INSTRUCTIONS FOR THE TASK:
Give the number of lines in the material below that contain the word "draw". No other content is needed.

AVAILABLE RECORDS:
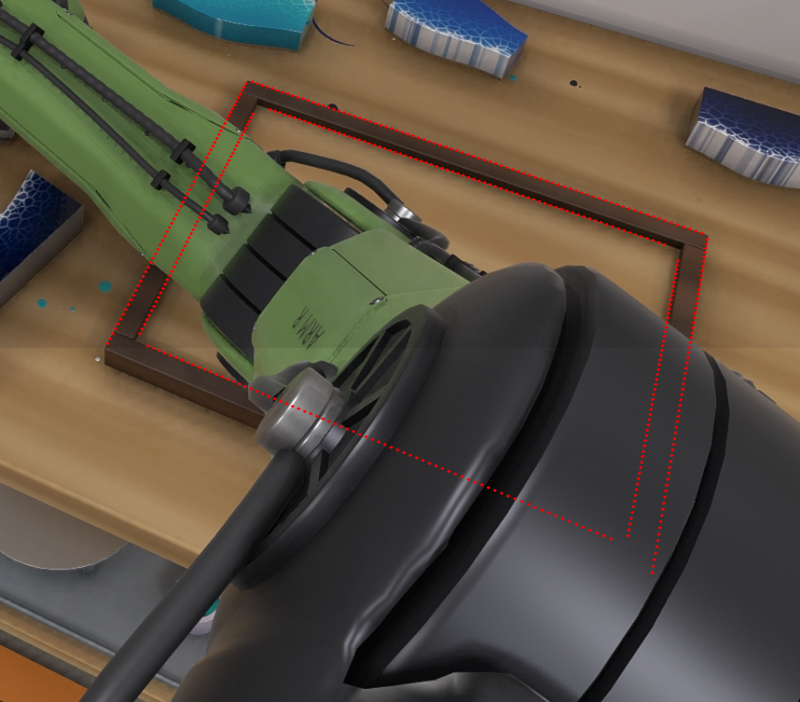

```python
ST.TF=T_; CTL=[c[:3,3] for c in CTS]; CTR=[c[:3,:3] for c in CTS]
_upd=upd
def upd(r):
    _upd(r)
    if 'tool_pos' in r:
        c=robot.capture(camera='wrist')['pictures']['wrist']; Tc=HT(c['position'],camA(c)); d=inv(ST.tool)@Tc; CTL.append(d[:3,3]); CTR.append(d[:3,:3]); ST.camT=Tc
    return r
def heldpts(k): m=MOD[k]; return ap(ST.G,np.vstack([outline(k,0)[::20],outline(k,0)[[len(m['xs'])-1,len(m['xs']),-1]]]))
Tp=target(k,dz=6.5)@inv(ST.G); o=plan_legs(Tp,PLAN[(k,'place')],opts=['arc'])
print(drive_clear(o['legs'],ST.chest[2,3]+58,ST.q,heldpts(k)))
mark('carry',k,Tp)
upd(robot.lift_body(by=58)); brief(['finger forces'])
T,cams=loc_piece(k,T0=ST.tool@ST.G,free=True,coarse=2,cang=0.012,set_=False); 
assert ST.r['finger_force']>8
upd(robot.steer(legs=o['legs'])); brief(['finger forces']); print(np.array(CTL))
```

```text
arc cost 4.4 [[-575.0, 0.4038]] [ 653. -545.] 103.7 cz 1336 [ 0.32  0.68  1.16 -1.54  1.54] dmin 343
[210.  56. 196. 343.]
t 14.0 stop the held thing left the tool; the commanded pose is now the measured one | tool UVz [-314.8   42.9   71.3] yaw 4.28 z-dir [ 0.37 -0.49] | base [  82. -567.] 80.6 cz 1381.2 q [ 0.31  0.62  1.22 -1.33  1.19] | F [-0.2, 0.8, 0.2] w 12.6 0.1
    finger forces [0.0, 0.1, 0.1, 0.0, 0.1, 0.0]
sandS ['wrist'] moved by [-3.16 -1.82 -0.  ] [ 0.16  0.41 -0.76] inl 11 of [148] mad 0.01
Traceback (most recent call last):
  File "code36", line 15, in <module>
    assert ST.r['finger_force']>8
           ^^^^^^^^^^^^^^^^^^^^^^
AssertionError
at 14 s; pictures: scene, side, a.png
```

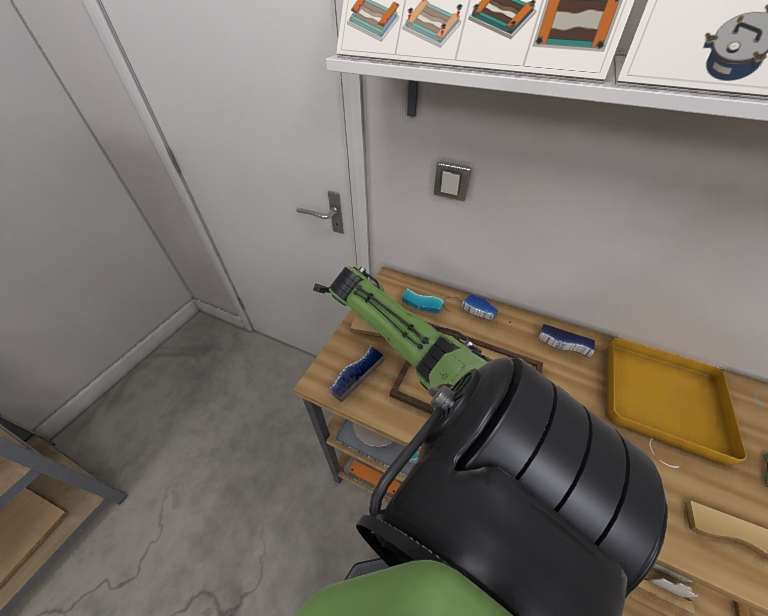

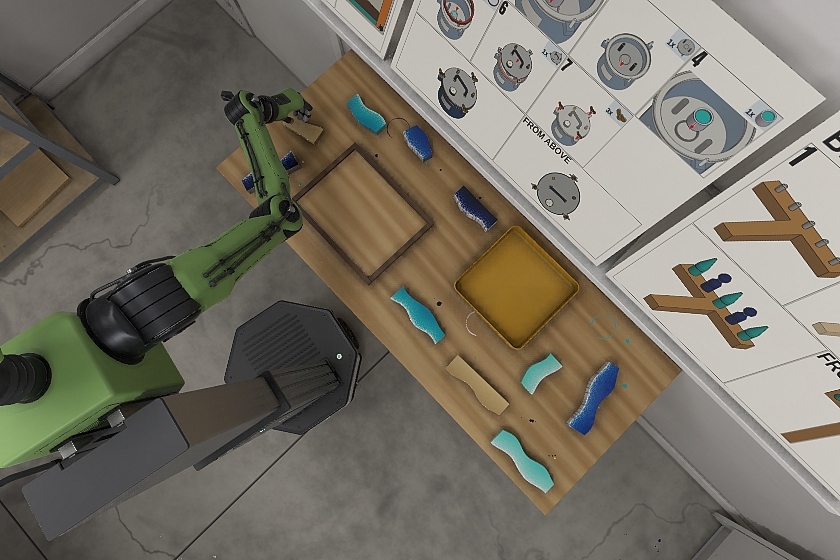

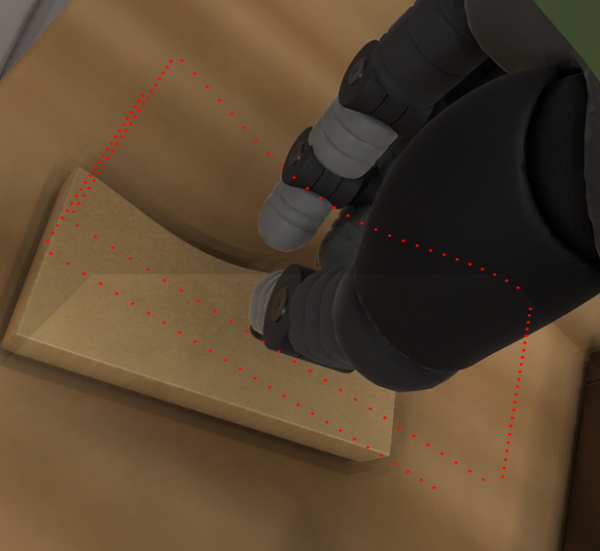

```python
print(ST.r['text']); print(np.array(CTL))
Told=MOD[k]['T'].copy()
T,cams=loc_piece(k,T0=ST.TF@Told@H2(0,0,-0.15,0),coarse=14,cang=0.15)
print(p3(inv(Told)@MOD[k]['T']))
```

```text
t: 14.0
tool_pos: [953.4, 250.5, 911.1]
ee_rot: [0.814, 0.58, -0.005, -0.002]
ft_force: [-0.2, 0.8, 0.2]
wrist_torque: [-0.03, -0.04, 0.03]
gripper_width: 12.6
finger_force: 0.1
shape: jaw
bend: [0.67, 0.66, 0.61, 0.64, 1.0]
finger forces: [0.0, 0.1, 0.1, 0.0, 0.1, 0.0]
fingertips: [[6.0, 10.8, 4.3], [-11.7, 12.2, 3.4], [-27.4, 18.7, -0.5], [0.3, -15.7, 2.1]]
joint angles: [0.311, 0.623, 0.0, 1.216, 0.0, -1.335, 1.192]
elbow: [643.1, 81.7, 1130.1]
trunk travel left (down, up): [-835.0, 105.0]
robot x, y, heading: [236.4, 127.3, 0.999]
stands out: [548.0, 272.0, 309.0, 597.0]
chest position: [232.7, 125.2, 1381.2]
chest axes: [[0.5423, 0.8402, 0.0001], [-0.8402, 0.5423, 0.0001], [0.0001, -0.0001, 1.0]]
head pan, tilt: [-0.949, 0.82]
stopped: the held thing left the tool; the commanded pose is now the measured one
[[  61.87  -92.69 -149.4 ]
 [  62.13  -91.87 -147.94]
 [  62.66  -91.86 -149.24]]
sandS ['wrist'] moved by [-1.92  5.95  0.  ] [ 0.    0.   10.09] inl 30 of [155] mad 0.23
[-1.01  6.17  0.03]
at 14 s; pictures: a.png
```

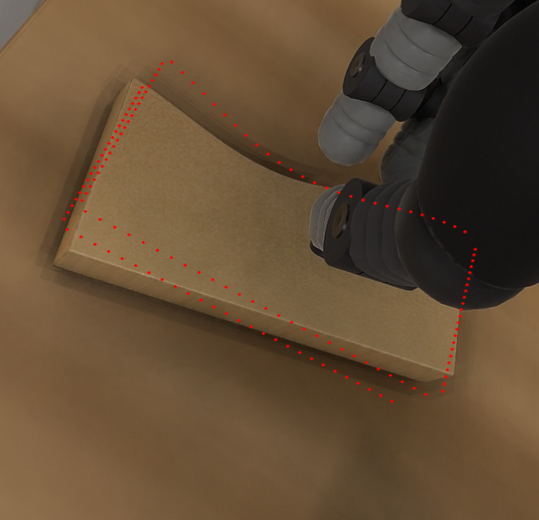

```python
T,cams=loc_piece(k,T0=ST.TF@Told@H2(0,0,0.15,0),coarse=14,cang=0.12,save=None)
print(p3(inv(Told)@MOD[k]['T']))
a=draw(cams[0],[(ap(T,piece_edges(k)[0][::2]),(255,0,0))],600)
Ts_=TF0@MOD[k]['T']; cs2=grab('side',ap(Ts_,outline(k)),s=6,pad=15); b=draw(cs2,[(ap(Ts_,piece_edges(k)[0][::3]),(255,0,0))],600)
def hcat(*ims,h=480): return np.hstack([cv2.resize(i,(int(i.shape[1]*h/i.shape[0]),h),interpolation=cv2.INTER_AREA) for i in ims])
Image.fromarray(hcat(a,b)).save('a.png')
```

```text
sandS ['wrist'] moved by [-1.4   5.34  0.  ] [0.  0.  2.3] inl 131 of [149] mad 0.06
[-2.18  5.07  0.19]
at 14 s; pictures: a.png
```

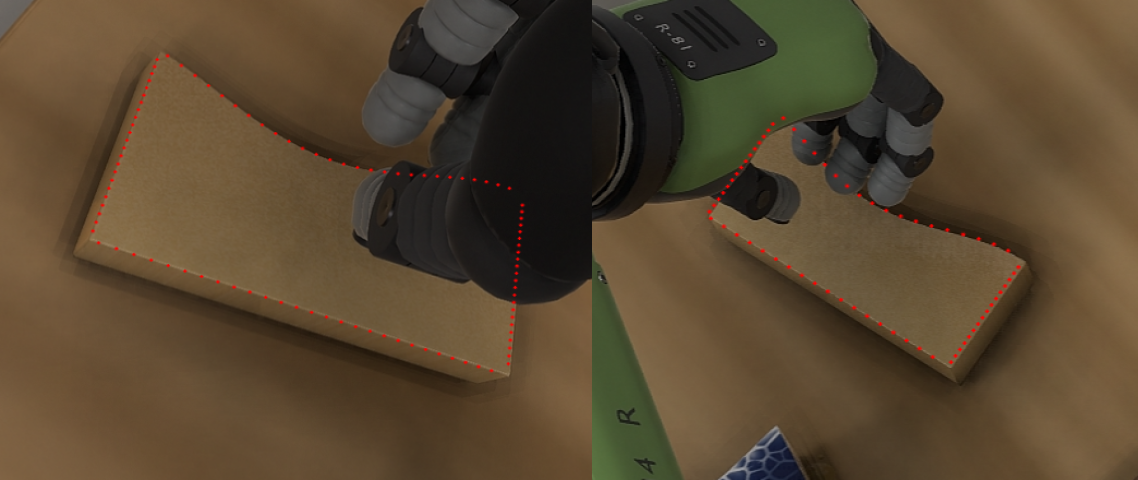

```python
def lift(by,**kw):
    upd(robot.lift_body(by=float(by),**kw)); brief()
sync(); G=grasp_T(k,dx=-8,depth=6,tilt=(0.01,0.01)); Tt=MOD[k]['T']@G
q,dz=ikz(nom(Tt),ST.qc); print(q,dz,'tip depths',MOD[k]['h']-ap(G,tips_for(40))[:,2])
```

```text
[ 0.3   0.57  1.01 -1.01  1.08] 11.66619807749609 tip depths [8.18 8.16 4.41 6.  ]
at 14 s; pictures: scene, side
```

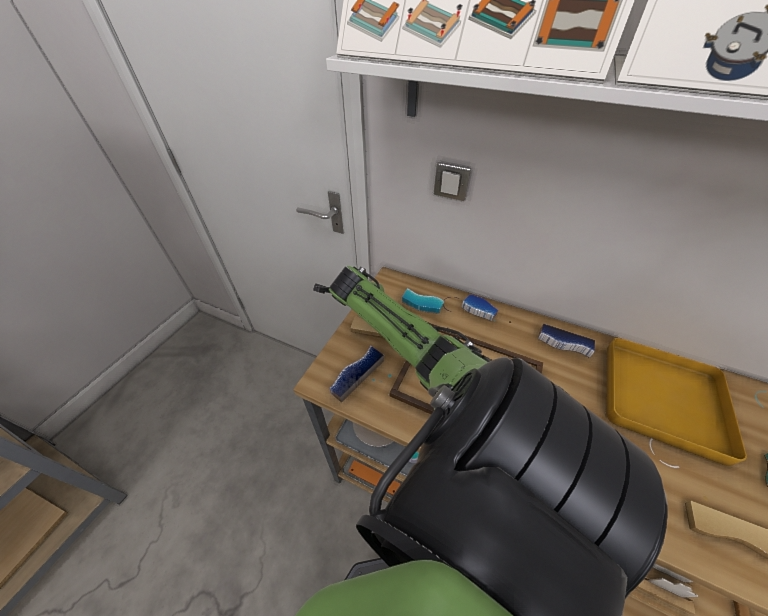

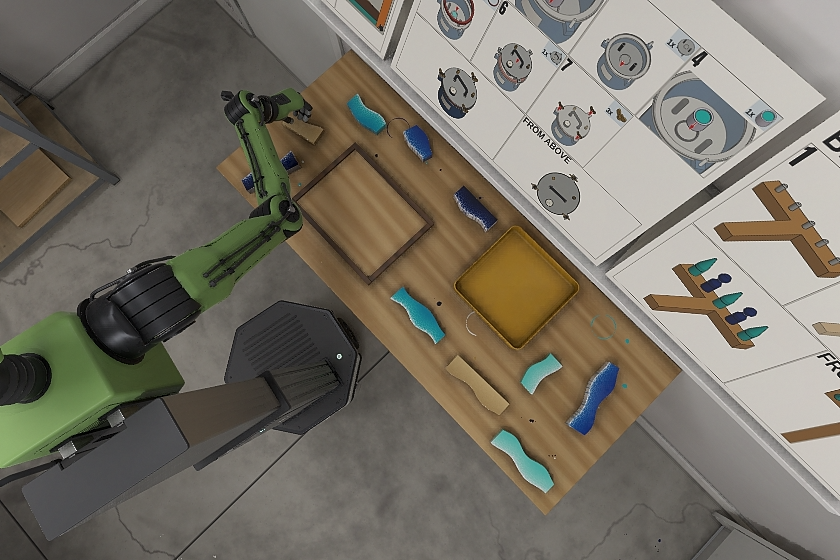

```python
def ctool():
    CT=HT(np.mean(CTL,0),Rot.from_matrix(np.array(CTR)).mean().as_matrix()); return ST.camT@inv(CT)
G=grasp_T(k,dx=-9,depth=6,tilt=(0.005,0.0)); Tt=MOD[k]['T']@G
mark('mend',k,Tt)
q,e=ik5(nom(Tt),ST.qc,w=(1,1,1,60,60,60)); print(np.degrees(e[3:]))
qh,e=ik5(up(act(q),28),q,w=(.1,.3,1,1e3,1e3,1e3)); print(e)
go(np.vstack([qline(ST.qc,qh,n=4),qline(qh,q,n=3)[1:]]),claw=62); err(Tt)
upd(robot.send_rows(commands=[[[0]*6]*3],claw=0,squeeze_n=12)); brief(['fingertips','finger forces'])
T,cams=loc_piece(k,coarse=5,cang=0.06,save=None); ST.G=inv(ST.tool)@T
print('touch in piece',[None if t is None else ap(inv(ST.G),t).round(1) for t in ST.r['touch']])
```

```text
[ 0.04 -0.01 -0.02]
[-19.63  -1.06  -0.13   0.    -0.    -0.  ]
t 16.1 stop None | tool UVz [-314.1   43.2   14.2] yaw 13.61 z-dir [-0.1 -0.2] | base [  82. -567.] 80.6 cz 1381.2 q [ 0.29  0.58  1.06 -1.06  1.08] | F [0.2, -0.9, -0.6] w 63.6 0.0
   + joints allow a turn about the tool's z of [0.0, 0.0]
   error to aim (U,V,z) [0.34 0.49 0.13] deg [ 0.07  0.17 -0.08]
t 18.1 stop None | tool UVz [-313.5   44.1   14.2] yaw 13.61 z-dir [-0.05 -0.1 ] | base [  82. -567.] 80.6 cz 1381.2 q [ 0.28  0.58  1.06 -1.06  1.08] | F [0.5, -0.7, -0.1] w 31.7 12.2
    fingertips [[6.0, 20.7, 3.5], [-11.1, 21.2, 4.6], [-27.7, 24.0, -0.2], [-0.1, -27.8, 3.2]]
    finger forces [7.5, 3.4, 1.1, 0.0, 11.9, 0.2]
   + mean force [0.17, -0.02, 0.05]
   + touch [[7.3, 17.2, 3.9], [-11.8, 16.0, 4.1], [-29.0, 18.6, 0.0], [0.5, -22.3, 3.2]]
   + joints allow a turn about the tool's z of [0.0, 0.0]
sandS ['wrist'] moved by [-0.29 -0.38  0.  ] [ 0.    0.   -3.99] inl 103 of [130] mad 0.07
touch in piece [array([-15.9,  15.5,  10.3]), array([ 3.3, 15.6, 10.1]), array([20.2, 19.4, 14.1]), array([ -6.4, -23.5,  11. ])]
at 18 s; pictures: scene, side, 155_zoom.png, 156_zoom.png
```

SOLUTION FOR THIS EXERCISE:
2